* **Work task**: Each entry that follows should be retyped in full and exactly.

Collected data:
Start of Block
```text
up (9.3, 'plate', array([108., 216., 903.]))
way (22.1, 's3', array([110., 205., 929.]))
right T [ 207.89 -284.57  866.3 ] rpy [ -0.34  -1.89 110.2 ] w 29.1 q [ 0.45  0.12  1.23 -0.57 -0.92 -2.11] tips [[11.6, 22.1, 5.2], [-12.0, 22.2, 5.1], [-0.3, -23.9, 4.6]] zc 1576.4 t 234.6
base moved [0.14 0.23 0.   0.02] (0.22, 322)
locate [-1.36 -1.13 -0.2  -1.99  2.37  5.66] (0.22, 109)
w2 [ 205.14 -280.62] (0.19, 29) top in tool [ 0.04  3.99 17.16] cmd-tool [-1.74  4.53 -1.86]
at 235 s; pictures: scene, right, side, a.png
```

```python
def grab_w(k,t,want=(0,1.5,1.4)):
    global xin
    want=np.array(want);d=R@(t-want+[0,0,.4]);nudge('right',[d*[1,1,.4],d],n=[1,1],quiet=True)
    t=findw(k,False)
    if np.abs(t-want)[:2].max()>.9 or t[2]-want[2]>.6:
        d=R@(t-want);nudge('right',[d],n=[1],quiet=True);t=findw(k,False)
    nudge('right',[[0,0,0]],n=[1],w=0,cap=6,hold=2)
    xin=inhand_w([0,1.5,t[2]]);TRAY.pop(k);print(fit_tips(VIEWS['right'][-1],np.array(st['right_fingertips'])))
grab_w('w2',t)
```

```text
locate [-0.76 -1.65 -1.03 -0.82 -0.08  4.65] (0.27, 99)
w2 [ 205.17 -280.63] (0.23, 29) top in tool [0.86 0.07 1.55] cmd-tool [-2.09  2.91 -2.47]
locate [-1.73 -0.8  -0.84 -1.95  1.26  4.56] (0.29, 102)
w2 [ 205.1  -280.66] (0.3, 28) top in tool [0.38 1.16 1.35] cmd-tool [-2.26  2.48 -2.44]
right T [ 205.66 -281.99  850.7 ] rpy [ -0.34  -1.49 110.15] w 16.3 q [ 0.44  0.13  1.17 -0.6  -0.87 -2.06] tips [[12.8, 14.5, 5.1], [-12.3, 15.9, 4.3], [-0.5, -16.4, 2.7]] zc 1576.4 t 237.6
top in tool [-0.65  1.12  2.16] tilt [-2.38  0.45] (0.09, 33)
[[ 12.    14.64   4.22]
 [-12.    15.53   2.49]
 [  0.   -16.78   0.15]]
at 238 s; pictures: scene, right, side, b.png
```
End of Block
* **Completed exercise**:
```text
up (9.3, 'plate', array([108., 216., 903.]))
way (22.1, 's3', array([110., 205., 929.]))
right T [ 207.89 -284.57  866.3 ] rpy [ -0.34  -1.89 110.2 ] w 29.1 q [ 0.45  0.12  1.23 -0.57 -0.92 -2.11] tips [[11.6, 22.1, 5.2], [-12.0, 22.2, 5.1], [-0.3, -23.9, 4.6]] zc 1576.4 t 234.6
base moved [0.14 0.23 0.   0.02] (0.22, 322)
locate [-1.36 -1.13 -0.2  -1.99  2.37  5.66] (0.22, 109)
w2 [ 205.14 -280.62] (0.19, 29) top in tool [ 0.04  3.99 17.16] cmd-tool [-1.74  4.53 -1.86]
at 235 s; pictures: scene, right, side, a.png
```

```python
def grab_w(k,t,want=(0,1.5,1.4)):
    global xin
    want=np.array(want);d=R@(t-want+[0,0,.4]);nudge('right',[d*[1,1,.4],d],n=[1,1],quiet=True)
    t=findw(k,False)
    if np.abs(t-want)[:2].max()>.9 or t[2]-want[2]>.6:
        d=R@(t-want);nudge('right',[d],n=[1],quiet=True);t=findw(k,False)
    nudge('right',[[0,0,0]],n=[1],w=0,cap=6,hold=2)
    xin=inhand_w([0,1.5,t[2]]);TRAY.pop(k);print(fit_tips(VIEWS['right'][-1],np.array(st['right_fingertips'])))
grab_w('w2',t)
```

```text
locate [-0.76 -1.65 -1.03 -0.82 -0.08  4.65] (0.27, 99)
w2 [ 205.17 -280.63] (0.23, 29) top in tool [0.86 0.07 1.55] cmd-tool [-2.09  2.91 -2.47]
locate [-1.73 -0.8  -0.84 -1.95  1.26  4.56] (0.29, 102)
w2 [ 205.1  -280.66] (0.3, 28) top in tool [0.38 1.16 1.35] cmd-tool [-2.26  2.48 -2.44]
right T [ 205.66 -281.99  850.7 ] rpy [ -0.34  -1.49 110.15] w 16.3 q [ 0.44  0.13  1.17 -0.6  -0.87 -2.06] tips [[12.8, 14.5, 5.1], [-12.3, 15.9, 4.3], [-0.5, -16.4, 2.7]] zc 1576.4 t 237.6
top in tool [-0.65  1.12  2.16] tilt [-2.38  0.45] (0.09, 33)
[[ 12.    14.64   4.22]
 [-12.    15.53   2.49]
 [  0.   -16.78   0.15]]
at 238 s; pictures: scene, right, side, b.png
```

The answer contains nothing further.